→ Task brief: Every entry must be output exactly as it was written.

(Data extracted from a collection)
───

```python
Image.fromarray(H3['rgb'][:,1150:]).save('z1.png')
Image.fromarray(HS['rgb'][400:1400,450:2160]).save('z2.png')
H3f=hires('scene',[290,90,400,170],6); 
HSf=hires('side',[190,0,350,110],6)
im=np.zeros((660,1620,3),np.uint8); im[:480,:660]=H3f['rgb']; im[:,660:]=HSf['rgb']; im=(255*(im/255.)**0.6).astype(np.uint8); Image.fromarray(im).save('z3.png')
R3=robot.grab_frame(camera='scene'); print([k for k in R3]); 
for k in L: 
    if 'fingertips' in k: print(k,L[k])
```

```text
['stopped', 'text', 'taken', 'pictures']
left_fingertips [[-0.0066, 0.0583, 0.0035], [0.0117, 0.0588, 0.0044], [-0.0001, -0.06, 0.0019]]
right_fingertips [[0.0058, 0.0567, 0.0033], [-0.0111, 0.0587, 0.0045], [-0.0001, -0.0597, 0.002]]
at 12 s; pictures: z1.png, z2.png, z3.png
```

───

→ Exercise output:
```python
Image.fromarray(H3['rgb'][:,1150:]).save('z1.png')
Image.fromarray(HS['rgb'][400:1400,450:2160]).save('z2.png')
H3f=hires('scene',[290,90,400,170],6); 
HSf=hires('side',[190,0,350,110],6)
im=np.zeros((660,1620,3),np.uint8); im[:480,:660]=H3f['rgb']; im[:,660:]=HSf['rgb']; im=(255*(im/255.)**0.6).astype(np.uint8); Image.fromarray(im).save('z3.png')
R3=robot.grab_frame(camera='scene'); print([k for k in R3]); 
for k in L: 
    if 'fingertips' in k: print(k,L[k])
```

```text
['stopped', 'text', 'taken', 'pictures']
left_fingertips [[-0.0066, 0.0583, 0.0035], [0.0117, 0.0588, 0.0044], [-0.0001, -0.06, 0.0019]]
right_fingertips [[0.0058, 0.0567, 0.0033], [-0.0111, 0.0587, 0.0045], [-0.0001, -0.0597, 0.002]]
at 12 s; pictures: z1.png, z2.png, z3.png
```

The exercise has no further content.